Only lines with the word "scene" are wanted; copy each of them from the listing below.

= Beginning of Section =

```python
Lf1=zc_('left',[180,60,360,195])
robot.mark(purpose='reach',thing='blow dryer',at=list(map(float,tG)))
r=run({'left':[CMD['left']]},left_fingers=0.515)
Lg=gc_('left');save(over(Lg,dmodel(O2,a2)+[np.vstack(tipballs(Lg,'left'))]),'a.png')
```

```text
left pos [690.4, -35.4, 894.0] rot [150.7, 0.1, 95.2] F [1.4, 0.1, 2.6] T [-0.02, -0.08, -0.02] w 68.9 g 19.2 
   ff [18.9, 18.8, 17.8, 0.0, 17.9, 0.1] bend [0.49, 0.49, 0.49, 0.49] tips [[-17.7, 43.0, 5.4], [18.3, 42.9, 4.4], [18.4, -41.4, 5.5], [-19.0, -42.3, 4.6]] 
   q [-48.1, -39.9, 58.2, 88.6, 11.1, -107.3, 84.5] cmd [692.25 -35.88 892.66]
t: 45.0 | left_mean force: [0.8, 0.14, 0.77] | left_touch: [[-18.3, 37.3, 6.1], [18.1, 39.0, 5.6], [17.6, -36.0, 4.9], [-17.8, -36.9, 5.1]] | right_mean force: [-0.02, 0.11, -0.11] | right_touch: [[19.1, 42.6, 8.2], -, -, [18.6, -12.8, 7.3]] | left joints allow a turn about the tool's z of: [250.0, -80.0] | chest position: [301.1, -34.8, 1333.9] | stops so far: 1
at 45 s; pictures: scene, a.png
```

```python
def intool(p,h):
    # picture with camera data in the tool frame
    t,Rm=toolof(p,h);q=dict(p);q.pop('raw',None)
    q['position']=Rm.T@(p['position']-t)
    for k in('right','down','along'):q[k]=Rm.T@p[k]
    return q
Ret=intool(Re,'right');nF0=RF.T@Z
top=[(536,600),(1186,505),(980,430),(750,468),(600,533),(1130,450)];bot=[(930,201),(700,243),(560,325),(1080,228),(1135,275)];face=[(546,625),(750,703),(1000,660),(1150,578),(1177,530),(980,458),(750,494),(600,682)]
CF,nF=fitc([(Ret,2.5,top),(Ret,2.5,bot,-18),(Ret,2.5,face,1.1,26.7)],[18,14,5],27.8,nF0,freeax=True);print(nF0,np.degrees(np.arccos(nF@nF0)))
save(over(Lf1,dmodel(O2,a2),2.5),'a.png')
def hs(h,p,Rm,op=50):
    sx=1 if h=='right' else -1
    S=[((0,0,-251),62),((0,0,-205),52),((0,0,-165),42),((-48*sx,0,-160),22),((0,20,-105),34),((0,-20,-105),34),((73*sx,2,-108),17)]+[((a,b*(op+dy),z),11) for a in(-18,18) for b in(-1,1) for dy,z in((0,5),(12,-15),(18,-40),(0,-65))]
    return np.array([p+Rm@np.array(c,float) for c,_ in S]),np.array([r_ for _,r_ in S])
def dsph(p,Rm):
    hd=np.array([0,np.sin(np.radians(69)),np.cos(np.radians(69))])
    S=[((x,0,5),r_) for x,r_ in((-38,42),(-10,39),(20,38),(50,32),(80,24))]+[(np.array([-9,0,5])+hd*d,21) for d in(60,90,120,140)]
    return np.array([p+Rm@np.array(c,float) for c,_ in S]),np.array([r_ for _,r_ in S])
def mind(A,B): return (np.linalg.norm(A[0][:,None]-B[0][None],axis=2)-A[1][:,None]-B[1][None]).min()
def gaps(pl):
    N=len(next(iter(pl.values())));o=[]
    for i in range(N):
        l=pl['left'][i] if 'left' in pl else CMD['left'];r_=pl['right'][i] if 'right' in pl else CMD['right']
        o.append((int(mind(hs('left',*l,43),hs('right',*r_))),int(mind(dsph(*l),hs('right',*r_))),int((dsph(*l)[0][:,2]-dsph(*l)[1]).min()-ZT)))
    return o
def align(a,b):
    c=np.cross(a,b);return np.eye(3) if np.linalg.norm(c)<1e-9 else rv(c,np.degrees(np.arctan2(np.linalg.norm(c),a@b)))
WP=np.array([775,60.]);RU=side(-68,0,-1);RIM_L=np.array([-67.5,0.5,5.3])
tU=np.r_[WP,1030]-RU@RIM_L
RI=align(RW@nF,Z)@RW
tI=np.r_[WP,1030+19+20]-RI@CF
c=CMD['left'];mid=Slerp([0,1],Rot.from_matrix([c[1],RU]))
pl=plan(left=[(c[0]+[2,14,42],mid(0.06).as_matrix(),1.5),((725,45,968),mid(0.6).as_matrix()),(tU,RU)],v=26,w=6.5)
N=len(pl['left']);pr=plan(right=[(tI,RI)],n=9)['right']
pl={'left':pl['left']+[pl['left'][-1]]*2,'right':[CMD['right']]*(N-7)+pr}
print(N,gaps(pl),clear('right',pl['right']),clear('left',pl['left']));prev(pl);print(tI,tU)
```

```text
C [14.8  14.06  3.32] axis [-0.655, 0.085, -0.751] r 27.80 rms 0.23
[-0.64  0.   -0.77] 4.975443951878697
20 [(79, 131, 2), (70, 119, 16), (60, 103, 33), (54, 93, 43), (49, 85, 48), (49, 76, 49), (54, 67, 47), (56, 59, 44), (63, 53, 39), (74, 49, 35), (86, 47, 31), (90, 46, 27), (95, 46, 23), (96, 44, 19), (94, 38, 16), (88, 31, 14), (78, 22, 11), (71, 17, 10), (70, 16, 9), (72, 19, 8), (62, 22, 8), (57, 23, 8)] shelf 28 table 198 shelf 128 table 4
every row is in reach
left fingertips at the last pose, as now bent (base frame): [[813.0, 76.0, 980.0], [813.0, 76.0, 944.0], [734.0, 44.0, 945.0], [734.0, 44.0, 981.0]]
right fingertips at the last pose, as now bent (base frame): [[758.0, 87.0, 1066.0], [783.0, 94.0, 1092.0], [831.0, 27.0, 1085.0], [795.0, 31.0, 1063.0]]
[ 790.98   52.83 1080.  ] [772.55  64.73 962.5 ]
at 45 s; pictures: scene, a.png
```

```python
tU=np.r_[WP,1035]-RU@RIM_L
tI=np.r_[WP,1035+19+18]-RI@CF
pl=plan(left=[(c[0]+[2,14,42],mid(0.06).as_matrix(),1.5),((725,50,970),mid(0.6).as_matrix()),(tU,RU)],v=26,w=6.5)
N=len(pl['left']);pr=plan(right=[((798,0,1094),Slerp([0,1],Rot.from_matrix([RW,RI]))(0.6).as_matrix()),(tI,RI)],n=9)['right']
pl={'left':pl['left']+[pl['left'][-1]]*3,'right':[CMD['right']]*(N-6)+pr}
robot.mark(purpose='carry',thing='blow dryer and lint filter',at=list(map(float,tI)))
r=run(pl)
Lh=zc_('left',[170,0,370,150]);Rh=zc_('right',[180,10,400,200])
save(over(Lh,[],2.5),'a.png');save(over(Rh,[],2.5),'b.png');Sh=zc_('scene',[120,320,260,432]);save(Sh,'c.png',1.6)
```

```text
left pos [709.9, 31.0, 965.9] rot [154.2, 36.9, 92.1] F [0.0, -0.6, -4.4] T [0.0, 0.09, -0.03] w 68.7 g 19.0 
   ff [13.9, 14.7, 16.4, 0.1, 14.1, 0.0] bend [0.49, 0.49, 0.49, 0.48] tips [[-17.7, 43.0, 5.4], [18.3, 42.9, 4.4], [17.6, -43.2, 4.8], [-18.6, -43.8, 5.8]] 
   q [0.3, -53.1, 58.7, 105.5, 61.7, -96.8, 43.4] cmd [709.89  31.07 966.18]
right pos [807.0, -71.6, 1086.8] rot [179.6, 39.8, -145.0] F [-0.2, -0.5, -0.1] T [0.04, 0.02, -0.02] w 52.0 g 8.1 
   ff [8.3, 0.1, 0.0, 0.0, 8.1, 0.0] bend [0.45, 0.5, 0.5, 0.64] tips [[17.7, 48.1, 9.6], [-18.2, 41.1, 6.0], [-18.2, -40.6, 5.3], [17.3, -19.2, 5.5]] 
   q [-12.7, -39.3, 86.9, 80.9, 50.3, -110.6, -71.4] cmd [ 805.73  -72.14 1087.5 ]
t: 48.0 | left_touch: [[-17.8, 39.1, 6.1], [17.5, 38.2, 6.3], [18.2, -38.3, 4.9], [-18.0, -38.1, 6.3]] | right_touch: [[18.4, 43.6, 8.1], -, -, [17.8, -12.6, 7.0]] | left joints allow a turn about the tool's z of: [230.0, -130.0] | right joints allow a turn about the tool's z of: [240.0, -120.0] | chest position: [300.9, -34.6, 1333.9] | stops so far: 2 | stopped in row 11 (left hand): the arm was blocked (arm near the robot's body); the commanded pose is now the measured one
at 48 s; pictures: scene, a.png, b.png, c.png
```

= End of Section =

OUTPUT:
at 45 s; pictures: scene, a.png
at 45 s; pictures: scene, a.png
save(over(Lh,[],2.5),'a.png');save(over(Rh,[],2.5),'b.png');Sh=zc_('scene',[120,320,260,432]);save(Sh,'c.png',1.6)
at 48 s; pictures: scene, a.png, b.png, c.png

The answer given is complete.